The South Carolina Football Hall of Fame has named President Emeritus Joe Lesesne its Humanitarian of the Year. As president, he led Wofford through some of its most pivotal growth as an institution academically, athletically and physically. After his retirement as president, Lesesne continued to teach his- tory classes and serve as a volunteer assistant football coach, working with the tight ends (2001-04). He became the director of football operations for former coach Mike Ayers and served in that capacity until 2016.

Dr. Ingrid Lilly, assistant professor of religion, published the article “The Corporeality of the Self: The Example of Bitter Nefeš as an Ethnomedical Syndrome” in the peer-review journal, Dead Sea Discoveries.

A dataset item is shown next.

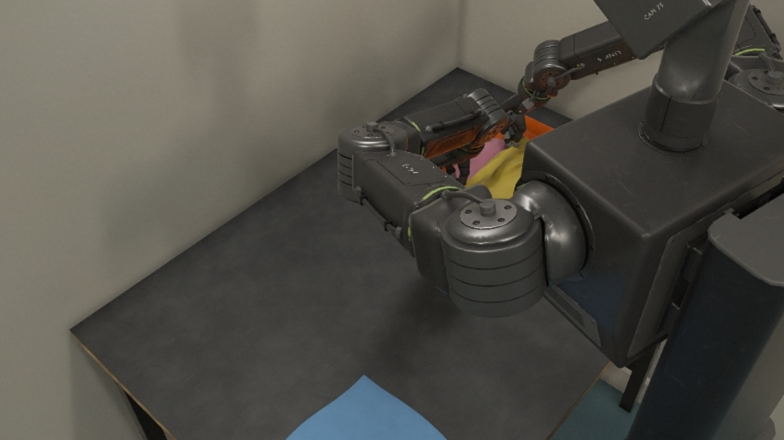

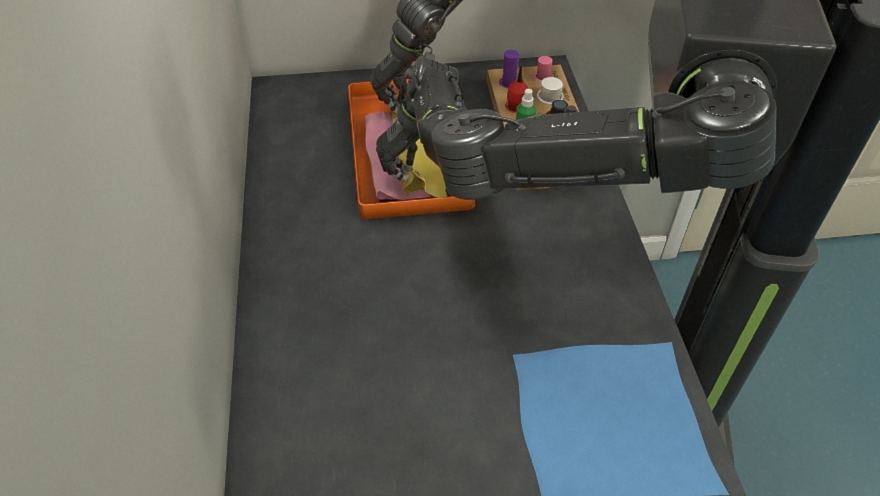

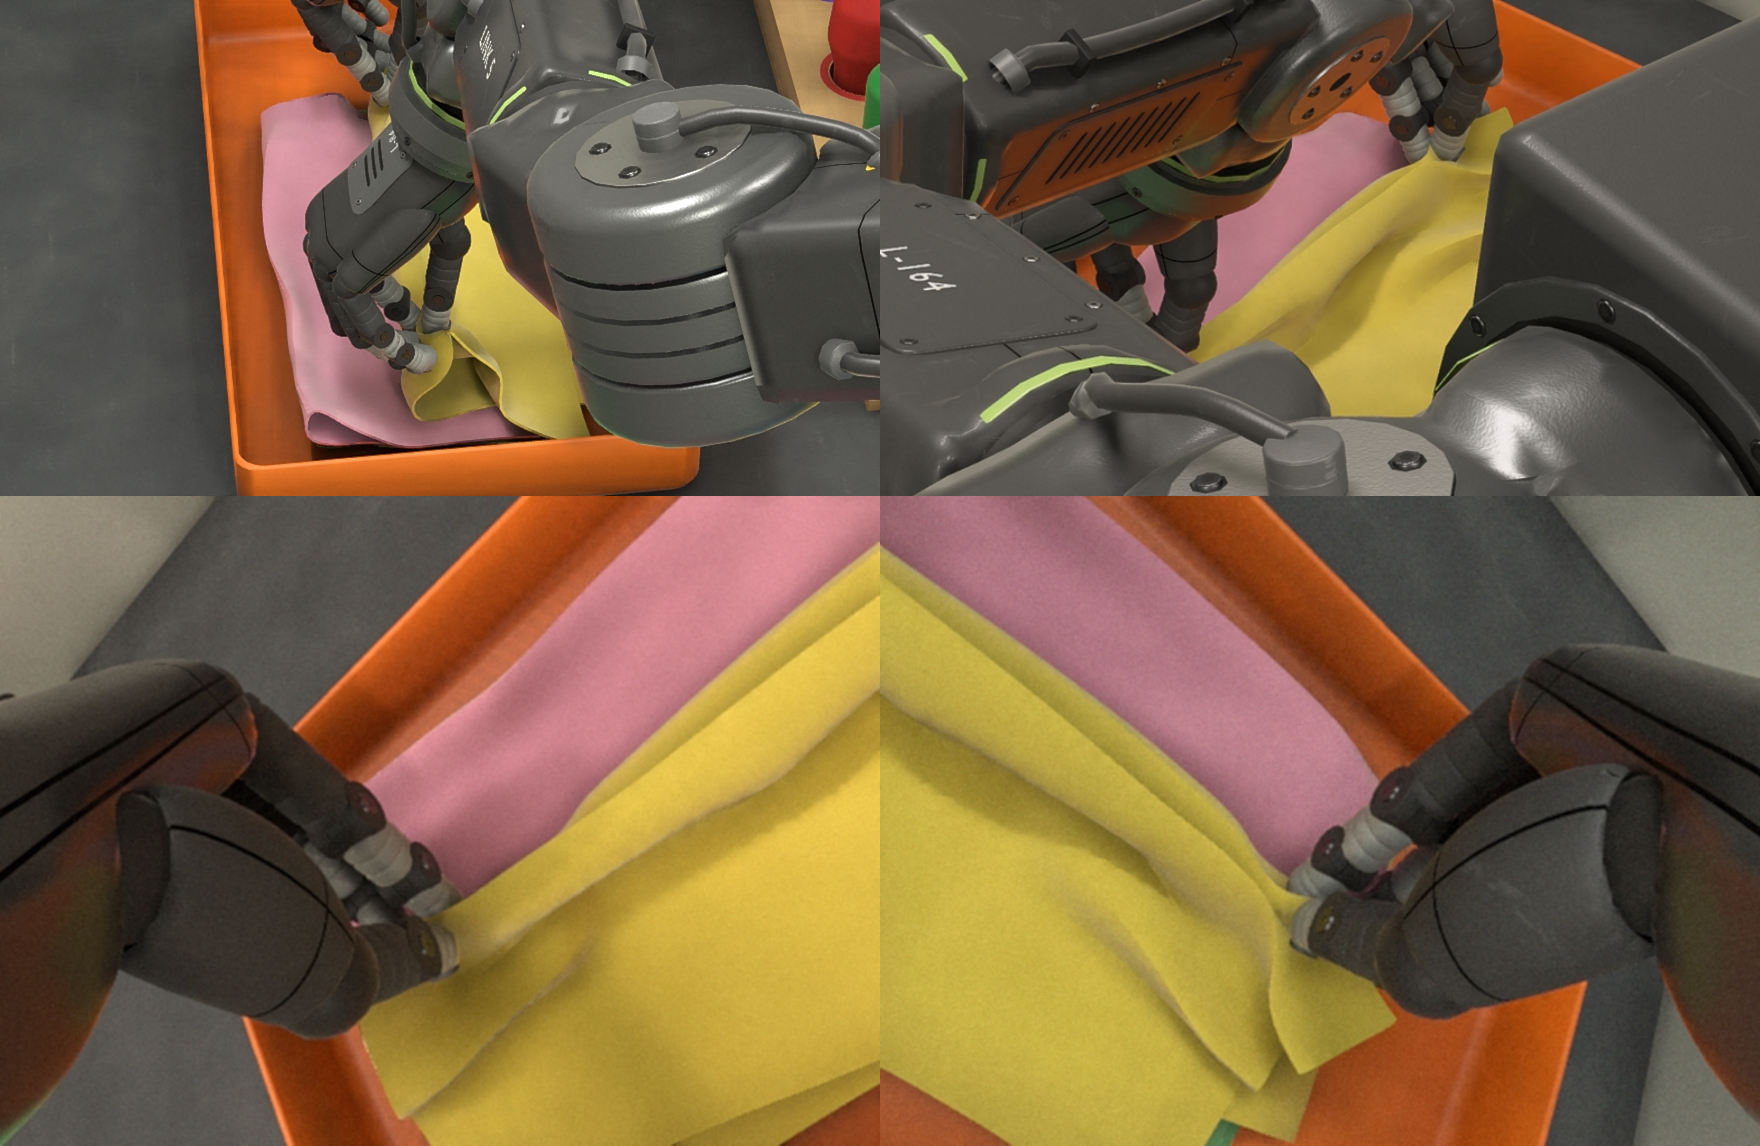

Dr. Dawn McQuiston, associate professor of psychology, was invited to present her work on the science of eyewitness memory at the South Carolina Circuit Court Judges Conference in May.

Dr. Jeremy Morris, assistant professor of biology, co-authored the article “Scaling of fibre area and fibre glycogen concentration in the hindlimb musculature of monitor lizards: Implications for locomotor performance with increasing body size” in the Journal of Experimental Biology. The article appears in a special issue titled Building New Paradigms in Comparative Physiology and Biomechanics. Morris also co-authored the article “Reversing the lens on public engagement with science: Positive benefits for participating scientists” in the journal BioScience.

Dr. Brian Pigott, associate professor of mathematics, co-authored the paper “Symmetrical vibrations of higher dimensional nonlinear wave equations,” which has been accepted for publication in Selecta Mathematica.

Dr. Katharine Putney, assistant professor of biology, co-authored the paper “The effects of varying nutrient availability on females and hermaphrodites of the gynodioecious Geranium maculatum,” which has been accepted for publication in the journal Castanea.

Dr. Charles Smith, associate professor of biology, has co-edited the book “Reptiles of the Trans-Pecos Texas” by Michael S. Price.

Dr. Rachel Vanderhill, associate professor of government and international affairs, and Dr. Courtney Dorroll recently published the article “Teaching, Self-Care, and Reflective Practice during a Pandemic” in PS: Political Science and Politics. In response to the article, the University of Kentucky political science department invited Vanderhill and Dorroll to give a talk in April as part of its teacher training lecture series.